14 愛称のほうが、自然にきこえる
小雨降りしきる中、レインのピアノが優しい音を奏でる。
エウルナリアは、椅子に座らずに立ったまま、《屋根》と呼ばれる反響部分の蓋を閉じたグランドピアノに凭れかかり、さらに頭を乗せ、頬をくっつけて聴いていた。
――つまり、枕のように。
かなり行儀わるいが、こうしているとピアノの中で鍵盤に連動して動くハンマーや、打ち鳴らされた弦の振動がそのまま伝わってきて楽しい。…ただし静かな曲調に限る。
長い睫毛で伏せられた瞳は、なかなか開かない。眠っているようにも見えたが、起きていることは、時々リズムに合わせてトン、トンと軽く指が拍子を取っていることから窺えた。
――まるで、寝ている猫が尻尾だけ、気まぐれに上下させているように。
手元から顔を上げないまま、奏でるメロディーを途切れさせることなく、レインはそっと主に問いかけた。
「…エウルナリア様、何かありましたか?」
「ん…?うん。そうだねぇ。あったというか……
最近、お父様がお疲れみたいでね…」
ぱち、と開いた夢みるような青い瞳が、ぼんやりと栗色の髪の少年に向けられる。見てはいるが、見ていない。考え事をしているとき特有の目だった。
「たぶん、私のせいなの」
「エルゥ様の?…て、あっ!す、すみません。つい…!」
急に、派手にミスタッチをしたかと思うと不協和音が鳴り、レインの演奏が止まった。間違えて主を愛称で呼んでしまったことに驚いているようだ。十歳の子どもにしては、長く節の目立つ指の手が、彼自身の口を塞いでいる。
(いやいや、塞いでももう、出ちゃってるから)
エウルナリアは、従者の少年が口にした自分の愛称があまりにも違和感がなかったので、謝られてから気がついた。

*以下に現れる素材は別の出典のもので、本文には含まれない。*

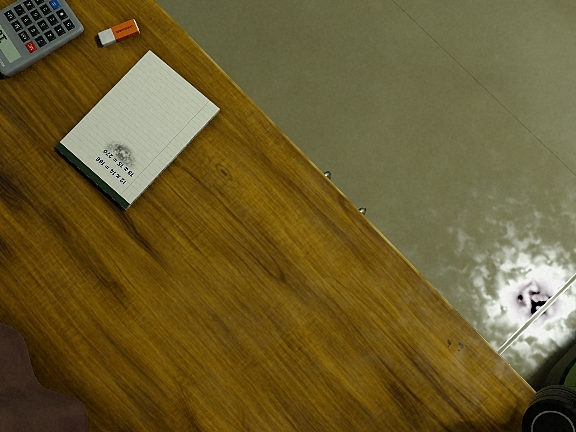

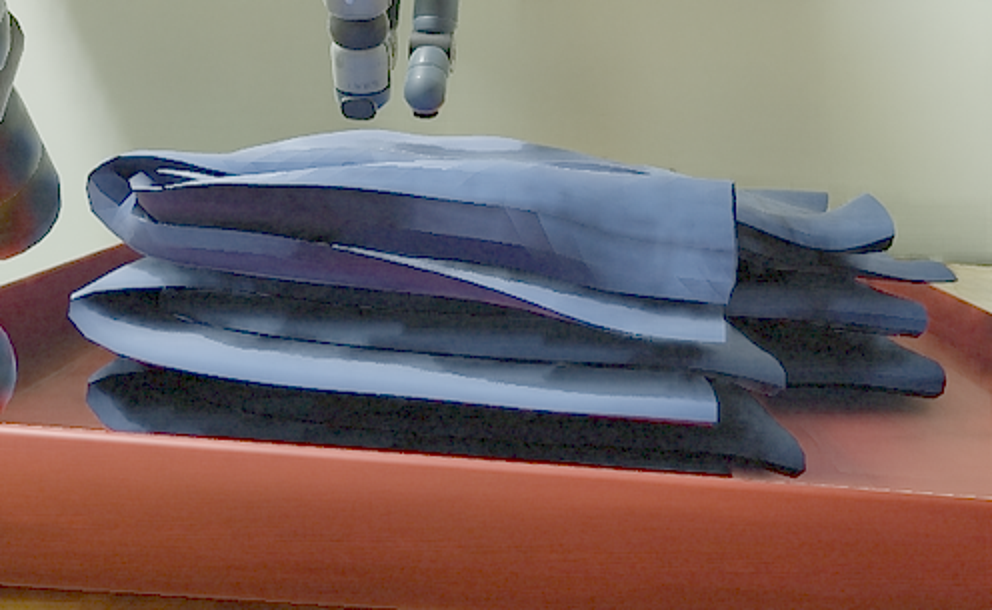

むしろ、演奏を急に止められたことのほうが気になった。
――振動がない。鳴らないピアノはつまらない。
「いいよ。二人でいるときは、エルゥで。呼びにくいでしょ?私の名前、長いもの」
「ですが」
「今さらだよ。私も、あんまり人前以外でお淑やかにするの、本当は苦手だもの。レインは、従者だからずっと一緒にいてくれるでしょ?お互いに無理のないほうが、いいよ」
「……」
(え、返事がない)
「!…あ……ごめんね。ひょっとして嫌だった?本当は、私の従者、つらい?」
だとしたら、かなりショックだ。
思わず青ざめたエウルナリアは、ばっと顔を上げると真摯な面差しになり、少年に問いかける。

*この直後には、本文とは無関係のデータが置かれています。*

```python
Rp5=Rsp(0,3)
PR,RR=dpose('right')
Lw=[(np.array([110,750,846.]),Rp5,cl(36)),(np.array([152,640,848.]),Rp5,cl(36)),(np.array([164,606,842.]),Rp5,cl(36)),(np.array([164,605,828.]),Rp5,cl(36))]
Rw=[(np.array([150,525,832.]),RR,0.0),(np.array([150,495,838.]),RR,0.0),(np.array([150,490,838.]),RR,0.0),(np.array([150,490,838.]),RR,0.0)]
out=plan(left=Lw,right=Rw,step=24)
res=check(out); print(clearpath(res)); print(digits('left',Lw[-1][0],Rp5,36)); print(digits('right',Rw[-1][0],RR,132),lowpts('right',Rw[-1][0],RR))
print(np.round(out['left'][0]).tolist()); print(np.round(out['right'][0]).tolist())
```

レインは、途端に真っ赤な顔をぶんぶん、と左右に勢いよく振って、激しく否定した。
「ま、まさか…!あり得ません。僕は、エウルナリア様の従者になれて、すごく嬉しいんです!嫌がってなんかいませんっ!本当に!」
必死だ。こんなに必死なレインは初めて見た。――初めて会ったのも、ついこの間だが。
「…エルゥ」
「…はい?」
「エルゥ。一度呼べたんだもの。呼べるでしょ?」
「!~っ…」
「ね。はやく呼んで。それから、さっきの曲、もう一回弾いて?まだ聴きたい」
こうなった主は決して折れないと、既に感覚でわかっていた従者の少年は、しばらく煩悶する――が、やがて眉尻を下げて困ったような笑顔になり、観念した。
「…わかりました、エルゥ様。…ただし、二人でいる時だけです」
再び、ピアノが鳴りはじめる。少し音が震えているのは見逃してあげよう。
エウルナリアは嬉しそうに微笑み、もう一度ピアノに頬をつけると、幸せそうに目を瞑った。